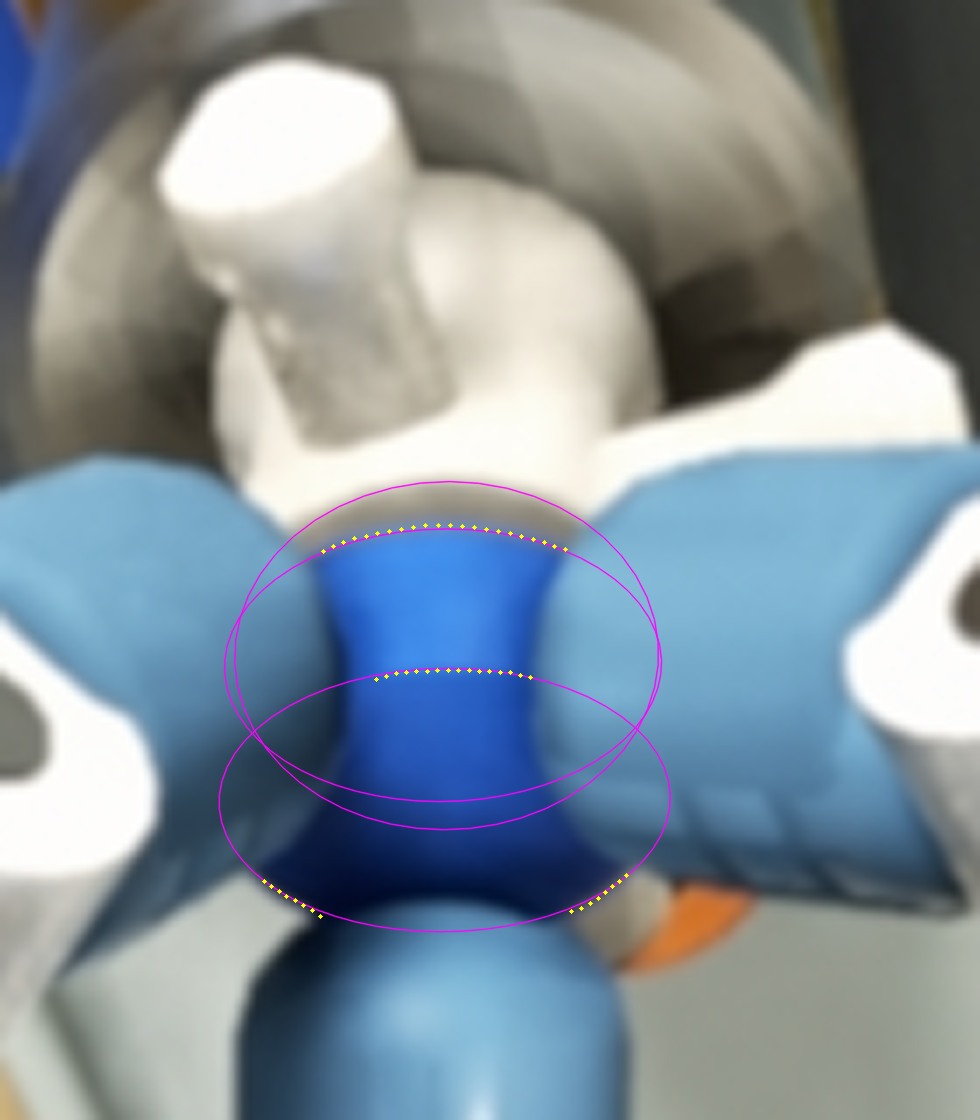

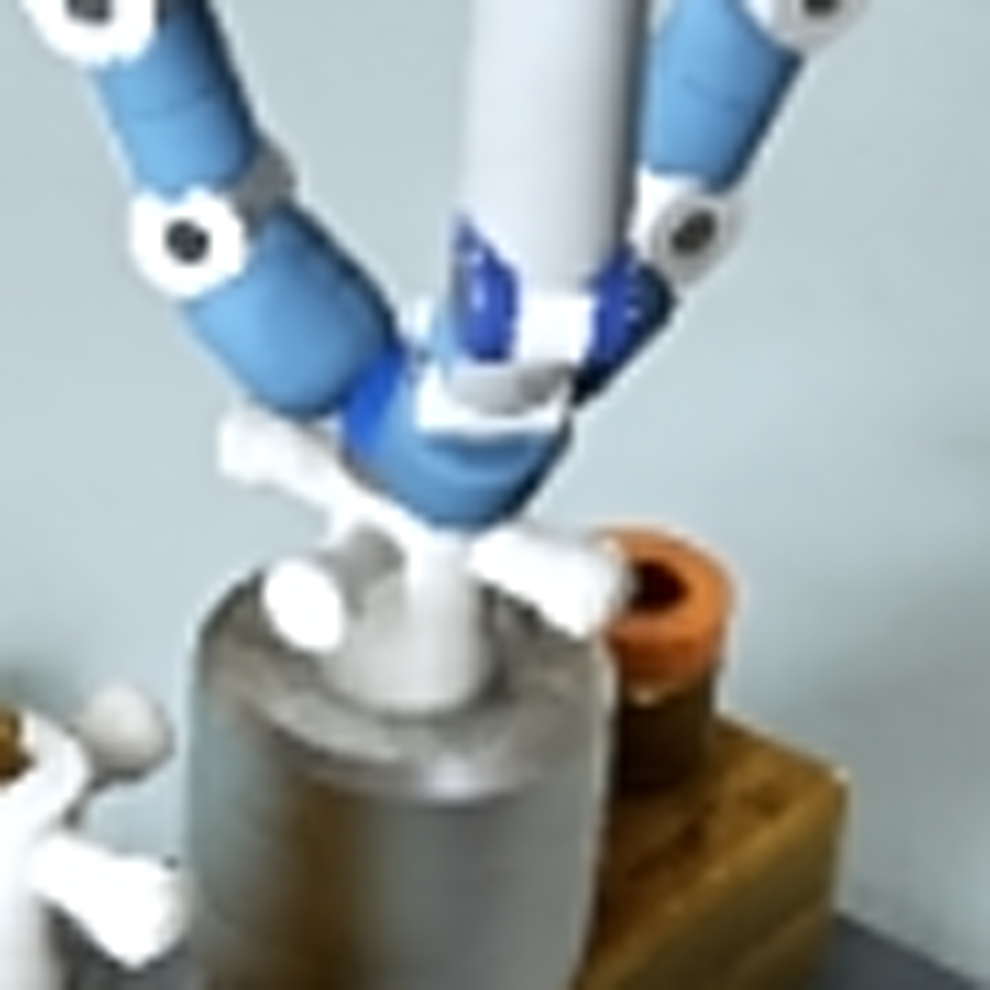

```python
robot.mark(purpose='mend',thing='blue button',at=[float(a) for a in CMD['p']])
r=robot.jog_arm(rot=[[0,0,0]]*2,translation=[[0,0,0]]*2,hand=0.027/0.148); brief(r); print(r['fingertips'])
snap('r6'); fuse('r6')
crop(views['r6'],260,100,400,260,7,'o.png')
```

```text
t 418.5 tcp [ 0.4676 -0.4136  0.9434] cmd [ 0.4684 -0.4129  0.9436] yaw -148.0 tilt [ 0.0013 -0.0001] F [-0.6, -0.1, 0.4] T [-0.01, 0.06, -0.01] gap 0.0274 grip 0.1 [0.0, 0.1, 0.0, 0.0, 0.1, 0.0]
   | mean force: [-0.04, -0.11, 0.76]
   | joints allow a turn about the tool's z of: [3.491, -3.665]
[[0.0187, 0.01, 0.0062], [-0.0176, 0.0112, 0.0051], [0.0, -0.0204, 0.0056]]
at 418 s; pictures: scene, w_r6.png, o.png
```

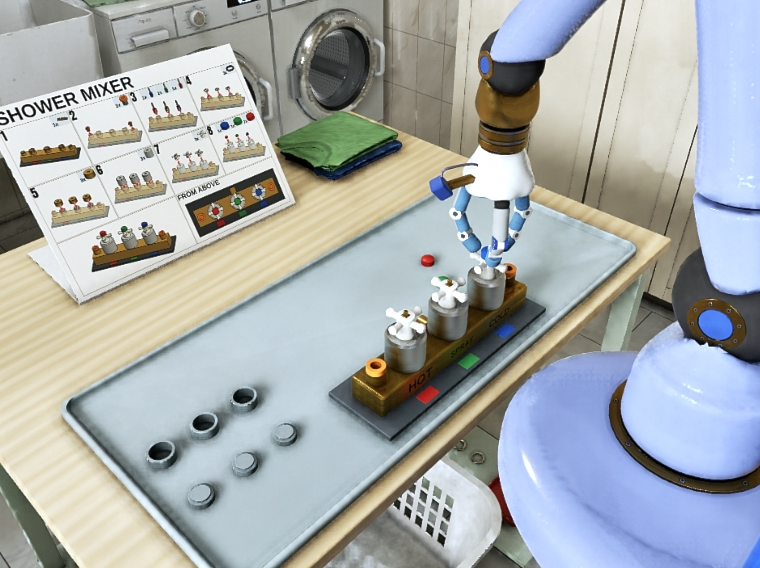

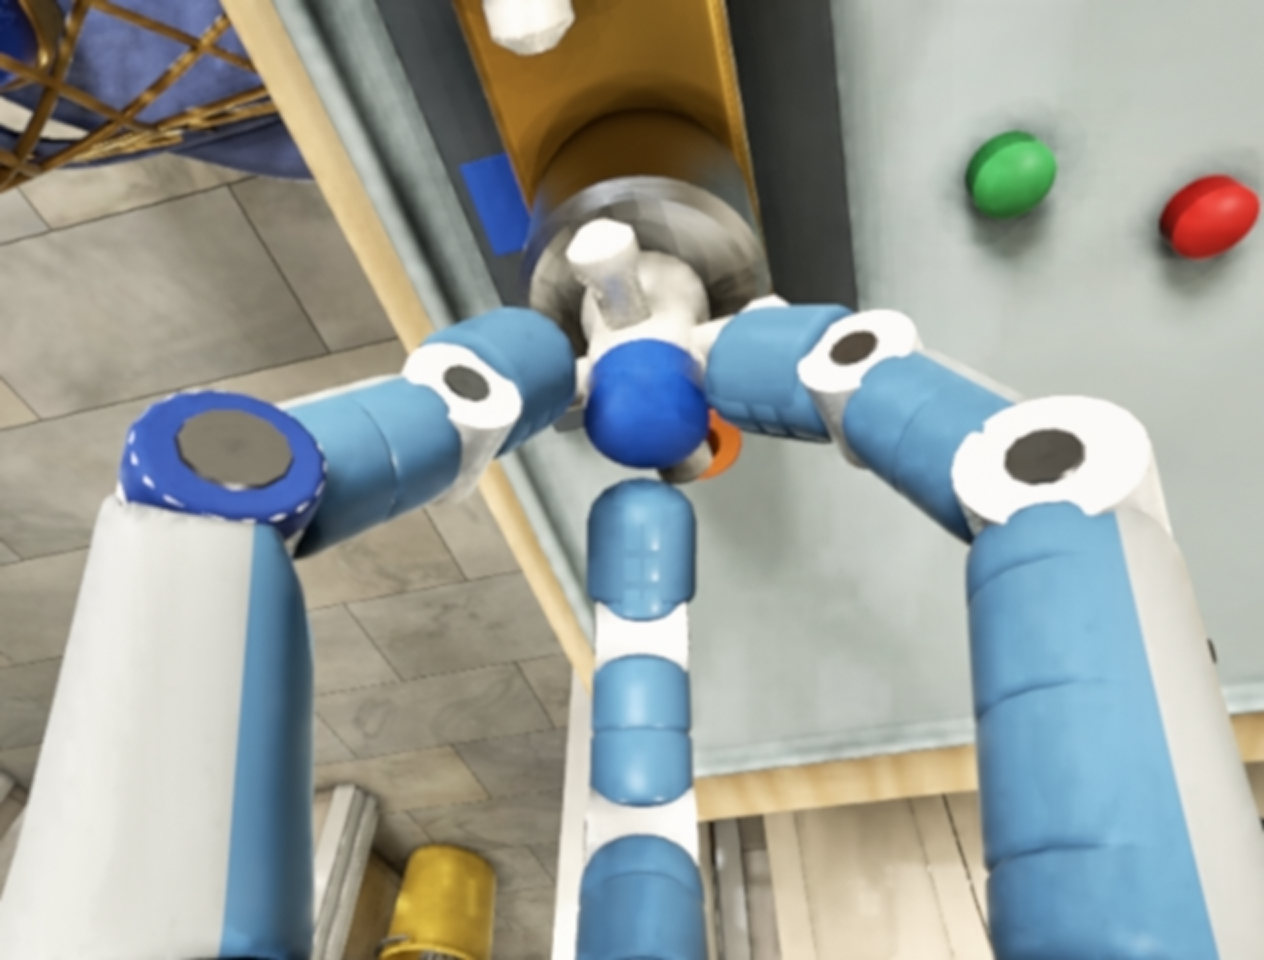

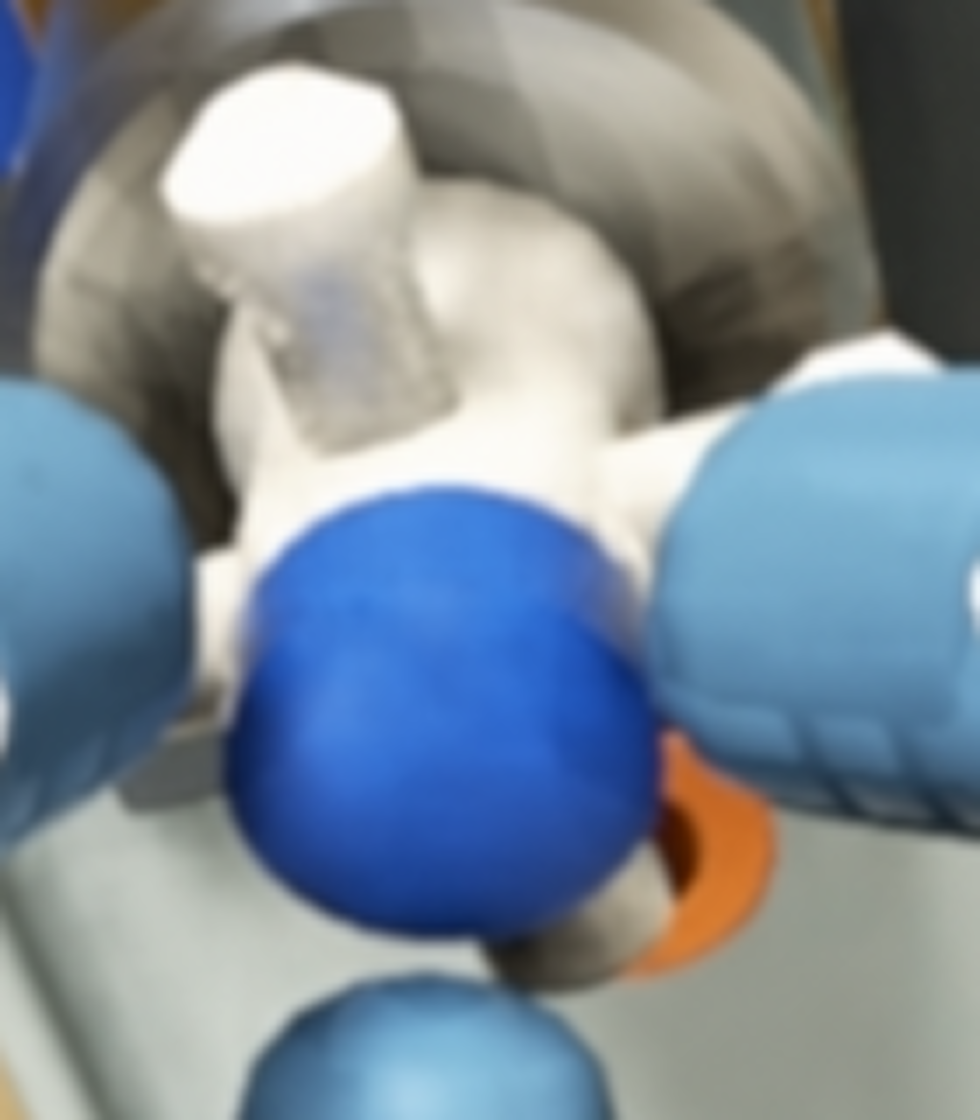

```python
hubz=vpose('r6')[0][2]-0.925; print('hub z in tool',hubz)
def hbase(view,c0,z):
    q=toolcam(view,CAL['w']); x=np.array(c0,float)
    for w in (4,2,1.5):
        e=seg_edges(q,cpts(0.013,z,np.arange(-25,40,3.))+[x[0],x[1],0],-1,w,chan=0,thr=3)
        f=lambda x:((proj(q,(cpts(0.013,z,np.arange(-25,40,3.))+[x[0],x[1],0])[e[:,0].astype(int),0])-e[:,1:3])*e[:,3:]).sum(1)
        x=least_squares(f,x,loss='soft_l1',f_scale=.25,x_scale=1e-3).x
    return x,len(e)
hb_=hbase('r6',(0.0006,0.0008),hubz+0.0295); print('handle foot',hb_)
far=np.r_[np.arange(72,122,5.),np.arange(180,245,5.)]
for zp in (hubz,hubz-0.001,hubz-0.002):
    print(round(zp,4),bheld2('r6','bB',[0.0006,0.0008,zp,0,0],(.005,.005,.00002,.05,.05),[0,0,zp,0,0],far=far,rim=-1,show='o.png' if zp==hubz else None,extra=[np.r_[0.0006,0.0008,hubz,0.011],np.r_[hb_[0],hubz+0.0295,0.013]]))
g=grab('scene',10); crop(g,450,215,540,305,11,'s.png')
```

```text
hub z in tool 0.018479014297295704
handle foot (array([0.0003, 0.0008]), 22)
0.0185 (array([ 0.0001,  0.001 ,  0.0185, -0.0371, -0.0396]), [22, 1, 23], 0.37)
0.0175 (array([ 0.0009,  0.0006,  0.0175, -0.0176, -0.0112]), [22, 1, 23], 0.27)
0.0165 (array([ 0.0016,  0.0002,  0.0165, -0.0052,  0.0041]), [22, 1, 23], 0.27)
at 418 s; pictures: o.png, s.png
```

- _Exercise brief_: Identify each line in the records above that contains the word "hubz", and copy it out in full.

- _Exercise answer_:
hubz=vpose('r6')[0][2]-0.925; print('hub z in tool',hubz)
hb_=hbase('r6',(0.0006,0.0008),hubz+0.0295); print('handle foot',hb_)
for zp in (hubz,hubz-0.001,hubz-0.002):
    print(round(zp,4),bheld2('r6','bB',[0.0006,0.0008,zp,0,0],(.005,.005,.00002,.05,.05),[0,0,zp,0,0],far=far,rim=-1,show='o.png' if zp==hubz else None,extra=[np.r_[0.0006,0.0008,hubz,0.011],np.r_[hb_[0],hubz+0.0295,0.013]]))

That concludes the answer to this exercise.